Y, sin embargo, habría que preguntarse quiénes son los
auténticos vagos y chupópteros. Porque los propietarios de pisos que suben cada
año el alquiler por no hacer nada se parecen, mucho, a la definición de
chupóptero. De hecho, en el conjunto de España ocurre una cosa curiosa: 20%
de personas más ricas recibieron más del 30% de ayudas públicas, el 20% más
pobre apenas recibió un 12% del total. Y, claro, casi nadie se ha hecho
rico trabajando: más
del 50% de los ricos en España lo son gracias a una herencia. Así que no,
el trabajo ni dignifica ni enriquece. Pero es que tampoco supone un escudo contra
la pobreza: una
de cada tres personas pobres tiene un empleo remunerado.
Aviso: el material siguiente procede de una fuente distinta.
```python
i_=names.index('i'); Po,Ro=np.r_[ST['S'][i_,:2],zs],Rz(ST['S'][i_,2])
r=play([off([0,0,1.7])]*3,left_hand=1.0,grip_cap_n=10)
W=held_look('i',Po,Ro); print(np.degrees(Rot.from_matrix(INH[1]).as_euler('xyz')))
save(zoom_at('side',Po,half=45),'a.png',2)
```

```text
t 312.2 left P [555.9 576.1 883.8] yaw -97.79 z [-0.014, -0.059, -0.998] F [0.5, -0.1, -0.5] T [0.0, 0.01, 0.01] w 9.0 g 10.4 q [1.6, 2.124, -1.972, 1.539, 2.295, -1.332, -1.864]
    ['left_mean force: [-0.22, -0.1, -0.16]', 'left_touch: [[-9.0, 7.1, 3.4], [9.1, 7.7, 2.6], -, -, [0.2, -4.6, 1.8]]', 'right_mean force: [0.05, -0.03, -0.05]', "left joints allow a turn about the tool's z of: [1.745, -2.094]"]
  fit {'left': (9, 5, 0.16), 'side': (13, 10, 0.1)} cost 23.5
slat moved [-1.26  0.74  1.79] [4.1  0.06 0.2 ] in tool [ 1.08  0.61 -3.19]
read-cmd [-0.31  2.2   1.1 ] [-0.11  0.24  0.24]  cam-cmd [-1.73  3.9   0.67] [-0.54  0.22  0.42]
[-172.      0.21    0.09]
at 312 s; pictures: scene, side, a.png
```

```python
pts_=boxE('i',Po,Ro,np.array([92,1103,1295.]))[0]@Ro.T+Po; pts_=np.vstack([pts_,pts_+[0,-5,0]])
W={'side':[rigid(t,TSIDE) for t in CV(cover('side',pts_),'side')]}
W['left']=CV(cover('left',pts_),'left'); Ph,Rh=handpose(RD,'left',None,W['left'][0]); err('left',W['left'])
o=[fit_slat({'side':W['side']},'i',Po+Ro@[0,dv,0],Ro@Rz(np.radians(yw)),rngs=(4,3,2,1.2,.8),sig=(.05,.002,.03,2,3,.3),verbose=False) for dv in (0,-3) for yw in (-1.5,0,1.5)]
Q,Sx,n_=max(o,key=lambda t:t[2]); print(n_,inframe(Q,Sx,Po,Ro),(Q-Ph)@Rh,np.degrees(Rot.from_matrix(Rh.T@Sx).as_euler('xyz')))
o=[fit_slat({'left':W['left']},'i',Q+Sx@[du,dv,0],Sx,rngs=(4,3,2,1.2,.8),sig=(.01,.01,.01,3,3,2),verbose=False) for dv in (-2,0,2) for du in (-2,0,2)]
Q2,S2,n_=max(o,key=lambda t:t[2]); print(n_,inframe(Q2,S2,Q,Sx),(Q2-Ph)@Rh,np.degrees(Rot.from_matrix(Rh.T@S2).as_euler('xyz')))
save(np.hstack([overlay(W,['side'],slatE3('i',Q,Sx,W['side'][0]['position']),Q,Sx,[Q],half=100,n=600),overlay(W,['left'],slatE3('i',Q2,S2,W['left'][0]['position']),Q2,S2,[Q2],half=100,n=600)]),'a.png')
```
Por supuesto, en el medio nos encontramos con sesgos territoriales,
raciales y de género. Como uno más de ese millón de andaluces que andamos en el
exilio, he sufrido el estigma de que hay pueblos enteros que no quieren
trabajar y que llevan la pereza en la sangre. Frente a un siempre laborioso
norte, hay un fiestero sur que, básicamente, se ha ganado su pobreza a base de
siestas, fiestas y chistes.
Abajo el trabajo... un poquito al menos
Trabajar es una tortura. Y por eso, poco a poco, se van
alzando voces en su contra. Pero estas voces pueden hacerlo desde una perspectiva
individualista. Por ejemplo, todas esas cryptomodas y otras estafas que pululan
por las redes sociales y que te asaltan cada vez que abres Youtube. Pero son
salidas que, por definición, sólo pueden aprovechar unos pocos, dejando por el
camino ruinas y nuevos juguetes rotos, especialmente entre los más jóvenes. Y
que, por supuesto, no buscan un reparto más justo del no-trabajo, sino que se
convierte en una salvaje ley de la selva y de tonto el último. Un sálvese quien
pueda de los NFTs y los Bitcoins.
Por fortuna, también existen salidas más o menos colectivas
frente a la violencia descarnada que supone el trabajo. Esa fue, en parte la Gran Renuncia que
recorrió Estados Unidos después de la pandemia, acompañada de la Renuncia
Silenciosa, que hizo que un porcentaje importante de trabajadores y
trabajadoras estadounidenses dejaran de hacer horas extra o esforzarse más de
la cuenta en el trabajo. Frente al mantra de trabajar todo lo posible, poco a
poco iba ganando la idea de trabajar menos para, básicamente, vivir más.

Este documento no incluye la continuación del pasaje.